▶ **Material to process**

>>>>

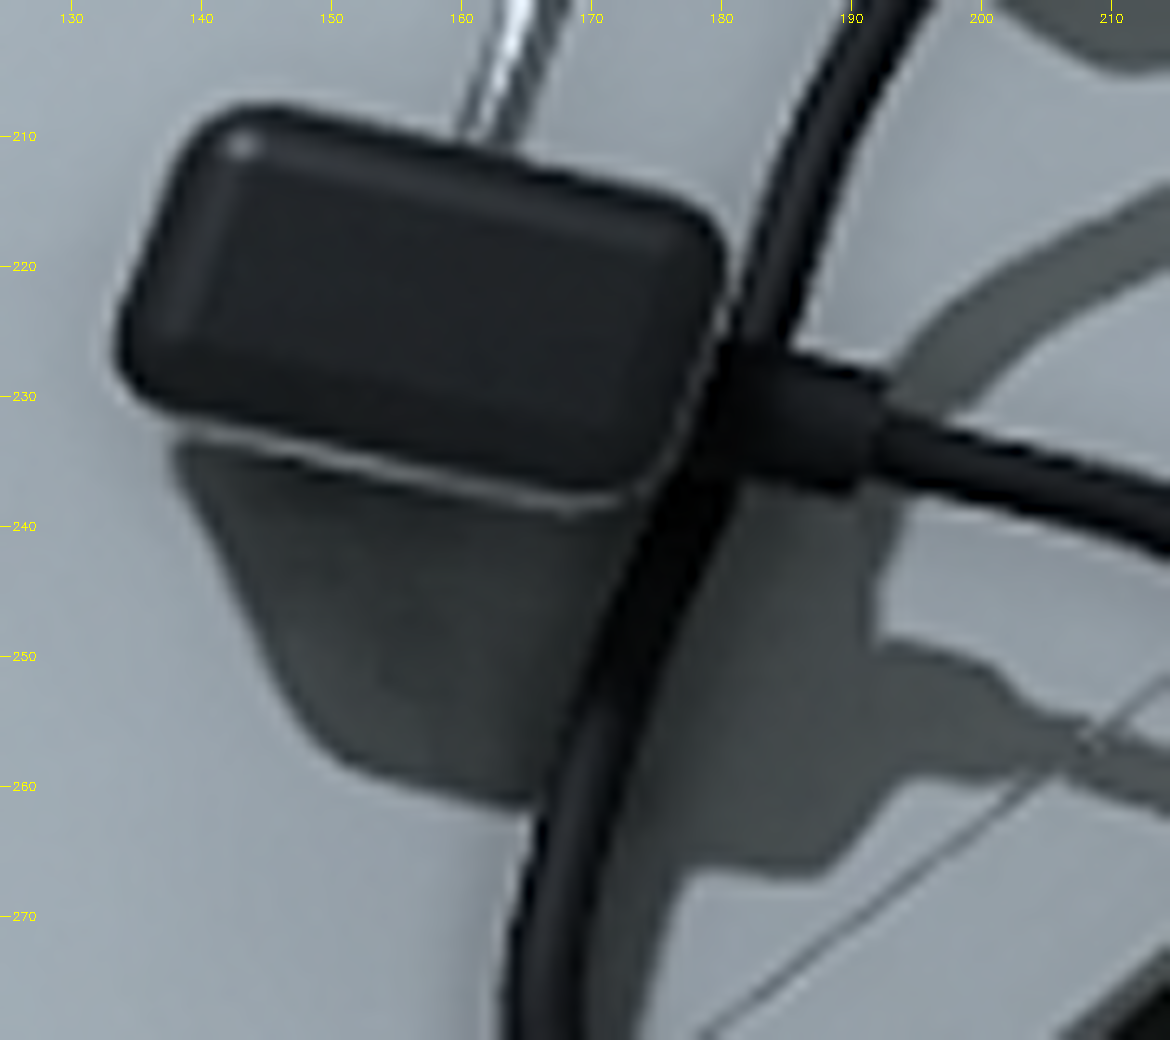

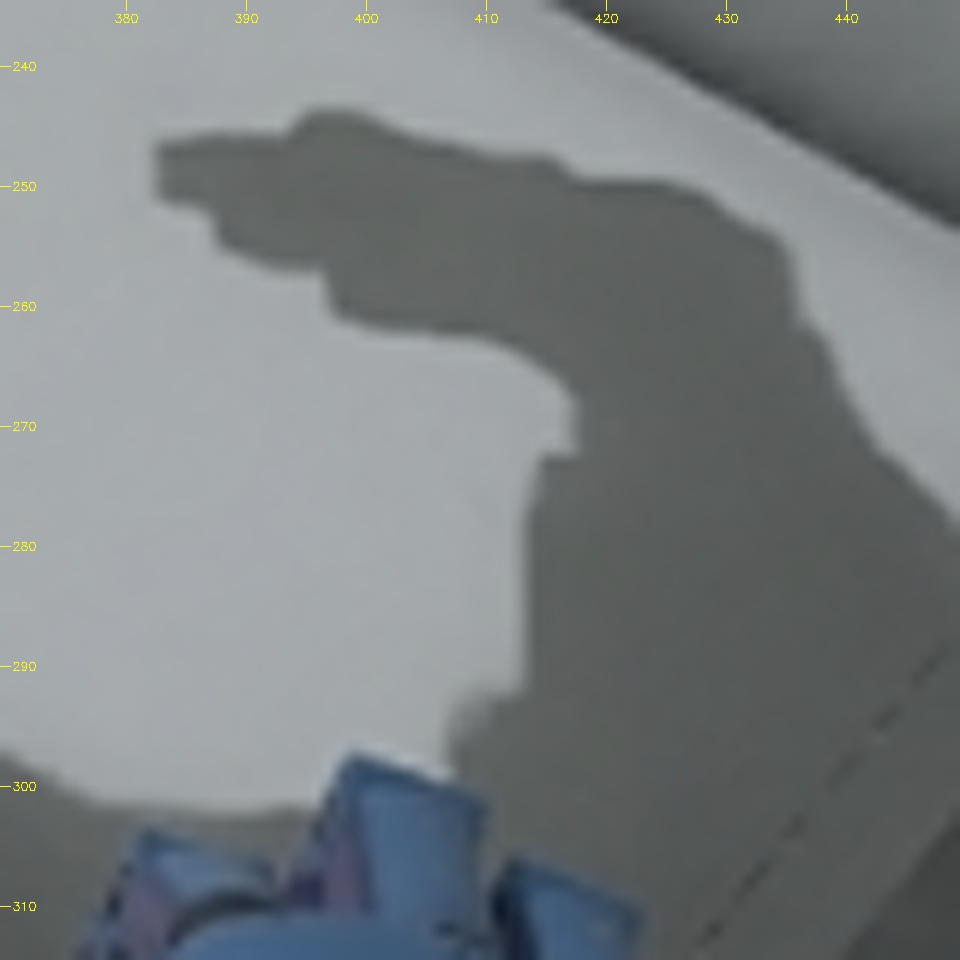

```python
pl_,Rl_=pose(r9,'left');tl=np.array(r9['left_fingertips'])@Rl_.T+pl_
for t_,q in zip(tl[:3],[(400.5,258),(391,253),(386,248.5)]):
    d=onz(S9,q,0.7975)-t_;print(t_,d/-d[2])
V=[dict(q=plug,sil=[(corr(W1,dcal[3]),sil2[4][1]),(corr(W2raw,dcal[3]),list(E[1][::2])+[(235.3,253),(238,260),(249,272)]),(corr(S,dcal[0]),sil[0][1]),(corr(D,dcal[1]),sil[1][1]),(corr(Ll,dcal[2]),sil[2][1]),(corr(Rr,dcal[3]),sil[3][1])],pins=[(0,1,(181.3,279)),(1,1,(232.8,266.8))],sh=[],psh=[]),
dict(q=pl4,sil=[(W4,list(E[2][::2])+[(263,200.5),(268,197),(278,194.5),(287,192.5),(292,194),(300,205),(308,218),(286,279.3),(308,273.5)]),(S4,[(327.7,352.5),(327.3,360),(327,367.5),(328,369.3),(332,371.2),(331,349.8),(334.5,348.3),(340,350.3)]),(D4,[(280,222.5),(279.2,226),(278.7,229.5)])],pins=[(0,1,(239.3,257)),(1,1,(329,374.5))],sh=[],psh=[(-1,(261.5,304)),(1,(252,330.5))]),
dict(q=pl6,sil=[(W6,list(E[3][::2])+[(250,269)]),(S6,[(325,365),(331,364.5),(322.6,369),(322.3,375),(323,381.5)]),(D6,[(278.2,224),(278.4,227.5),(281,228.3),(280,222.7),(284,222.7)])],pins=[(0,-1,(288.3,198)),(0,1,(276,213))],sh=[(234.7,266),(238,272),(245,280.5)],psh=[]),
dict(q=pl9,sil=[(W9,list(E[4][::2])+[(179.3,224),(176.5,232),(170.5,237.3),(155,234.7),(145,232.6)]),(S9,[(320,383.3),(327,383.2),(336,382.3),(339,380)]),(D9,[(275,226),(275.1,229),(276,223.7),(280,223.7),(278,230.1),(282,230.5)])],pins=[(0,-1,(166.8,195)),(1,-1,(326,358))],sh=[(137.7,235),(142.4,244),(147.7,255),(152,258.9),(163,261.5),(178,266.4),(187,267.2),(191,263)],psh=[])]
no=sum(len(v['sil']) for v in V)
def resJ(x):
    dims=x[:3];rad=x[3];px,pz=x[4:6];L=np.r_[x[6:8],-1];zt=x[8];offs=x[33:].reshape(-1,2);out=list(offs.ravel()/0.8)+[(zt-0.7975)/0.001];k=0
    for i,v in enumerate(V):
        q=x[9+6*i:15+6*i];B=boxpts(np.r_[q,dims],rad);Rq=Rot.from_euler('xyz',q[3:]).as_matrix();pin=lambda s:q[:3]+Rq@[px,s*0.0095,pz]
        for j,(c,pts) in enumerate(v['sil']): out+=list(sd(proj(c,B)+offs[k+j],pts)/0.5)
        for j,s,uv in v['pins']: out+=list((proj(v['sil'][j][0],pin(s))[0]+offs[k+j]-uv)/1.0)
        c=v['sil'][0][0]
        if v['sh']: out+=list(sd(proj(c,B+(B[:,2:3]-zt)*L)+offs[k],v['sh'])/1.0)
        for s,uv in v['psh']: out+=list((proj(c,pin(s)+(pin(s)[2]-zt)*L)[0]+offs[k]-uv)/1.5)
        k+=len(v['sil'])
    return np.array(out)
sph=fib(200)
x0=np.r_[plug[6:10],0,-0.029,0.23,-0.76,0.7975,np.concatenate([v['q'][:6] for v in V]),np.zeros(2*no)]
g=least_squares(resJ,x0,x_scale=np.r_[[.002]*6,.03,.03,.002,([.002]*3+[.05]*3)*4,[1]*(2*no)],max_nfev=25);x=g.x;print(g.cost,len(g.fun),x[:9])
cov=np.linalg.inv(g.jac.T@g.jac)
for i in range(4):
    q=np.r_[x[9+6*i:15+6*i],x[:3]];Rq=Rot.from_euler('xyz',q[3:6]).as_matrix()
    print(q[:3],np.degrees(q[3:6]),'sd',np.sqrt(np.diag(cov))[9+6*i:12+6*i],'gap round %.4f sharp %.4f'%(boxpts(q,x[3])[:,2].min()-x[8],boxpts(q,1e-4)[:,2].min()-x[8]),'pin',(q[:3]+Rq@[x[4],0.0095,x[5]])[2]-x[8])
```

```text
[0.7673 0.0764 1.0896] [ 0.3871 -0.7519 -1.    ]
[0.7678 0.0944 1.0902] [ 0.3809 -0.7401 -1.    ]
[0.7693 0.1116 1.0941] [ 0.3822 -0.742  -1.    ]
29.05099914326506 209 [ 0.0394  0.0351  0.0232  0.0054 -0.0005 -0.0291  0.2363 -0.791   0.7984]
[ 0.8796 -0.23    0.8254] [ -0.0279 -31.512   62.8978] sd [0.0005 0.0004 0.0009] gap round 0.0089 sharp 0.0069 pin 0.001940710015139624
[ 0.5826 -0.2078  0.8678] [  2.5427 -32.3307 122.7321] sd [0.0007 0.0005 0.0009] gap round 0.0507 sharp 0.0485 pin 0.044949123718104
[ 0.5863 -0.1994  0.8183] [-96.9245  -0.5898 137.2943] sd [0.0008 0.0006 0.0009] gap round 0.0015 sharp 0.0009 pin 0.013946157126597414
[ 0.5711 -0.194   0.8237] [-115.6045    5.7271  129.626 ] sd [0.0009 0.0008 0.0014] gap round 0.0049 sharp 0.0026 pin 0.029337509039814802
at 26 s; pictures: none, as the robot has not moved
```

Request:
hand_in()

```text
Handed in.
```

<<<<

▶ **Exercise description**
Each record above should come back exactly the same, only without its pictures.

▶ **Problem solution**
```python
pl_,Rl_=pose(r9,'left');tl=np.array(r9['left_fingertips'])@Rl_.T+pl_
for t_,q in zip(tl[:3],[(400.5,258),(391,253),(386,248.5)]):
    d=onz(S9,q,0.7975)-t_;print(t_,d/-d[2])
V=[dict(q=plug,sil=[(corr(W1,dcal[3]),sil2[4][1]),(corr(W2raw,dcal[3]),list(E[1][::2])+[(235.3,253),(238,260),(249,272)]),(corr(S,dcal[0]),sil[0][1]),(corr(D,dcal[1]),sil[1][1]),(corr(Ll,dcal[2]),sil[2][1]),(corr(Rr,dcal[3]),sil[3][1])],pins=[(0,1,(181.3,279)),(1,1,(232.8,266.8))],sh=[],psh=[]),
dict(q=pl4,sil=[(W4,list(E[2][::2])+[(263,200.5),(268,197),(278,194.5),(287,192.5),(292,194),(300,205),(308,218),(286,279.3),(308,273.5)]),(S4,[(327.7,352.5),(327.3,360),(327,367.5),(328,369.3),(332,371.2),(331,349.8),(334.5,348.3),(340,350.3)]),(D4,[(280,222.5),(279.2,226),(278.7,229.5)])],pins=[(0,1,(239.3,257)),(1,1,(329,374.5))],sh=[],psh=[(-1,(261.5,304)),(1,(252,330.5))]),
dict(q=pl6,sil=[(W6,list(E[3][::2])+[(250,269)]),(S6,[(325,365),(331,364.5),(322.6,369),(322.3,375),(323,381.5)]),(D6,[(278.2,224),(278.4,227.5),(281,228.3),(280,222.7),(284,222.7)])],pins=[(0,-1,(288.3,198)),(0,1,(276,213))],sh=[(234.7,266),(238,272),(245,280.5)],psh=[]),
dict(q=pl9,sil=[(W9,list(E[4][::2])+[(179.3,224),(176.5,232),(170.5,237.3),(155,234.7),(145,232.6)]),(S9,[(320,383.3),(327,383.2),(336,382.3),(339,380)]),(D9,[(275,226),(275.1,229),(276,223.7),(280,223.7),(278,230.1),(282,230.5)])],pins=[(0,-1,(166.8,195)),(1,-1,(326,358))],sh=[(137.7,235),(142.4,244),(147.7,255),(152,258.9),(163,261.5),(178,266.4),(187,267.2),(191,263)],psh=[])]
no=sum(len(v['sil']) for v in V)
def resJ(x):
    dims=x[:3];rad=x[3];px,pz=x[4:6];L=np.r_[x[6:8],-1];zt=x[8];offs=x[33:].reshape(-1,2);out=list(offs.ravel()/0.8)+[(zt-0.7975)/0.001];k=0
    for i,v in enumerate(V):
        q=x[9+6*i:15+6*i];B=boxpts(np.r_[q,dims],rad);Rq=Rot.from_euler('xyz',q[3:]).as_matrix();pin=lambda s:q[:3]+Rq@[px,s*0.0095,pz]
        for j,(c,pts) in enumerate(v['sil']): out+=list(sd(proj(c,B)+offs[k+j],pts)/0.5)
        for j,s,uv in v['pins']: out+=list((proj(v['sil'][j][0],pin(s))[0]+offs[k+j]-uv)/1.0)
        c=v['sil'][0][0]
        if v['sh']: out+=list(sd(proj(c,B+(B[:,2:3]-zt)*L)+offs[k],v['sh'])/1.0)
        for s,uv in v['psh']: out+=list((proj(c,pin(s)+(pin(s)[2]-zt)*L)[0]+offs[k]-uv)/1.5)
        k+=len(v['sil'])
    return np.array(out)
sph=fib(200)
x0=np.r_[plug[6:10],0,-0.029,0.23,-0.76,0.7975,np.concatenate([v['q'][:6] for v in V]),np.zeros(2*no)]
g=least_squares(resJ,x0,x_scale=np.r_[[.002]*6,.03,.03,.002,([.002]*3+[.05]*3)*4,[1]*(2*no)],max_nfev=25);x=g.x;print(g.cost,len(g.fun),x[:9])
cov=np.linalg.inv(g.jac.T@g.jac)
for i in range(4):
    q=np.r_[x[9+6*i:15+6*i],x[:3]];Rq=Rot.from_euler('xyz',q[3:6]).as_matrix()
    print(q[:3],np.degrees(q[3:6]),'sd',np.sqrt(np.diag(cov))[9+6*i:12+6*i],'gap round %.4f sharp %.4f'%(boxpts(q,x[3])[:,2].min()-x[8],boxpts(q,1e-4)[:,2].min()-x[8]),'pin',(q[:3]+Rq@[x[4],0.0095,x[5]])[2]-x[8])
```

```text
[0.7673 0.0764 1.0896] [ 0.3871 -0.7519 -1.    ]
[0.7678 0.0944 1.0902] [ 0.3809 -0.7401 -1.    ]
[0.7693 0.1116 1.0941] [ 0.3822 -0.742  -1.    ]
29.05099914326506 209 [ 0.0394  0.0351  0.0232  0.0054 -0.0005 -0.0291  0.2363 -0.791   0.7984]
[ 0.8796 -0.23    0.8254] [ -0.0279 -31.512   62.8978] sd [0.0005 0.0004 0.0009] gap round 0.0089 sharp 0.0069 pin 0.001940710015139624
[ 0.5826 -0.2078  0.8678] [  2.5427 -32.3307 122.7321] sd [0.0007 0.0005 0.0009] gap round 0.0507 sharp 0.0485 pin 0.044949123718104
[ 0.5863 -0.1994  0.8183] [-96.9245  -0.5898 137.2943] sd [0.0008 0.0006 0.0009] gap round 0.0015 sharp 0.0009 pin 0.013946157126597414
[ 0.5711 -0.194   0.8237] [-115.6045    5.7271  129.626 ] sd [0.0009 0.0008 0.0014] gap round 0.0049 sharp 0.0026 pin 0.029337509039814802
at 26 s; pictures: none, as the robot has not moved
```

Request:
hand_in()

```text
Handed in.
```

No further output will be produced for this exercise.